И при таких-то мыслях пуще прежнего Зина ерепенился.
– Глафира одумайся! Уйду в солдаты! На войне сгину! – в отчаянии кричал он вслед убегающей зазнобе. – Попомнишь тогда и наплачешься! Ага?
– Скатертью дорога! Ага? – озорно хохотала в ответ девица и шасть за ворота отцовского подворья. И засов за собой – накрепко.
– Ну и пусть! – всякий раз закипал Зина. – В уезд к полковому командиру сбегу. Пусть вихры бреет. Револьверу выучусь. Буду француза воевать.
– А и нет его поблизости, – как–то обескуражил Зиновия дед Щербак, когда они вдвоём сидели среди тех самых, которыми Зина чуть было и не получил от любви по башке, камышей на пологом берегу Сожи и удили карася.
– Как так? – встрепенулся Зиновий. – Куда же подевался?
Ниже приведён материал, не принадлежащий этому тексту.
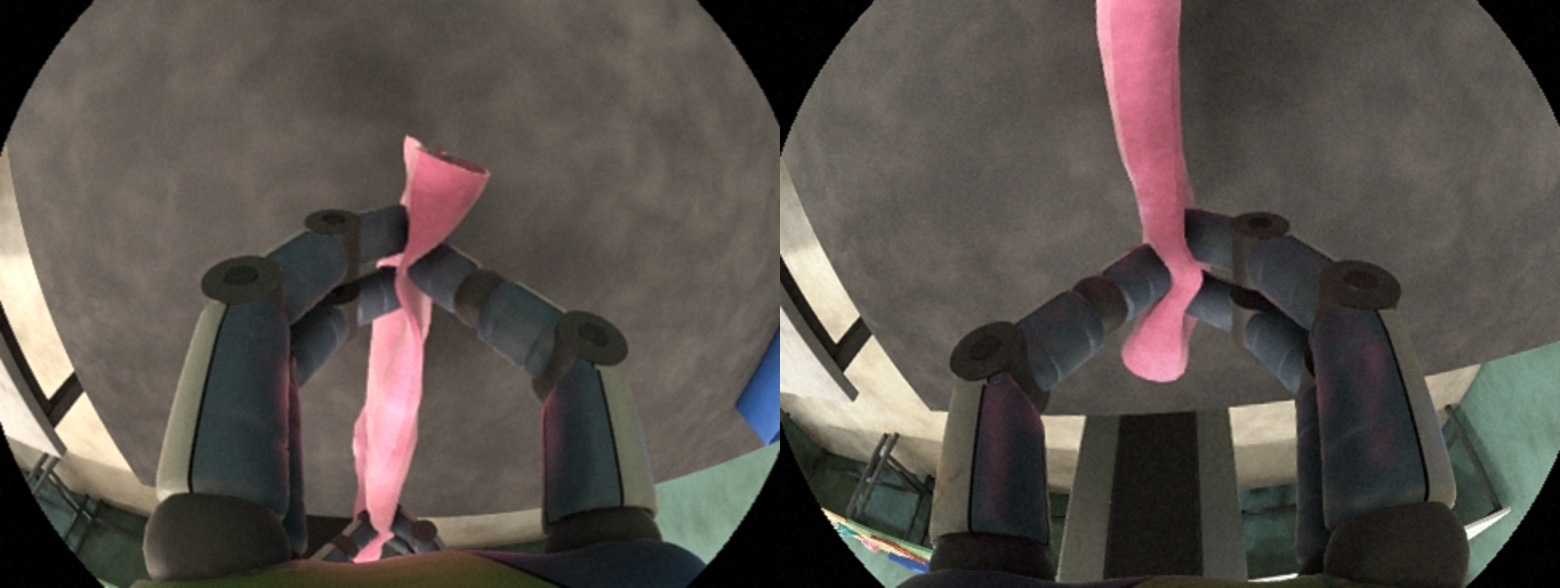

– Сгинул весь француз, – припоминая минувшие лихолетья, пожал плечами старый Щербак. – В наших землях и сгинул. Много его тут полегло. И не токмо французов, но и поляков, венгерцев, итальянцев и прочего супостата.
– Да ладно?!
– Угу. Кстати, и немцев – прусаков всяких. С тех прусаков, которые от сабель сумских гусар до Риги бежали, только твой дед Карла и уцелел. Я в тот год, считай, был такой же юнак, как ты сейчас. И вот помню: зима тогда приключилась лютая. Бабы наши сжалились над дедом твоим – подобрали его обмороженным в поле. Думали – околеет. Но нет же, выходили. Отогрели и в бане выпарили – отогнали немощь дубовым веником. А бабка твоя его к себе в хату проживать забрала. Понятно же, на своих-то бородатых не похож. Вот и приглянулся ей, немчура. Так и случился в наших Юрковичах немец Ригель. А вы, значит, с него и пошли. Тьфу, пропасть, ротозей!.. Гляди – клюёт. Выхватывай!
Зиновий выловил из реки жирного карася, радостно присвистнул, снял рыбину с крючка и бросил в плетёный садок.
– Ты в Крым топай, али на Кавказ, – посоветовал старый Щербак. – Люди говорят опять там османы и черкесы в горах озоруют и спасу от их набегов на царские гарнизоны нет. Понаедут на ослах под стены крепостей. Бранятся, соромно мудями трясут. В караульных камни и кизяки швыряют. А как погонишь османа и на его плечах зайдёшь в черкесский аул, так сразу и баталия. Вот где нынче геройство!
– А шо?! – вспыхнул очами Зина. – Могу и на Кавказ, найти бы дорогу, – сплюнул по рыбачьему суеверию на наживку и размашисто закинул снасть.
– Сохнешь по девке-то? – хитро прищурился дед Щербак.
– Да, это как бы… Самую малость бывает, – застенчиво признался Зиновий.
К вечернему перезвону оба наловили рыбы по увесистой плетёной корзине. Карась в тот день на навозного червя славно брал.
Глава 2
Тарасов отпустил экипаж, и размеренно отстукивая отделанной латунью буковой тростью по мостовой, направился в здание Старо-Петергофского вокзала. А далее в кассы.
Там он приобрёл билет до Санкт-Петербурга в первом классе. В так называемом пульмановском вагоне. В этаком промышленном чуде Северных Американских штатов, удивляющем пассажиров роскошью и комфортом интерьера и уже освоенном частными железнодорожными компаниями и в России.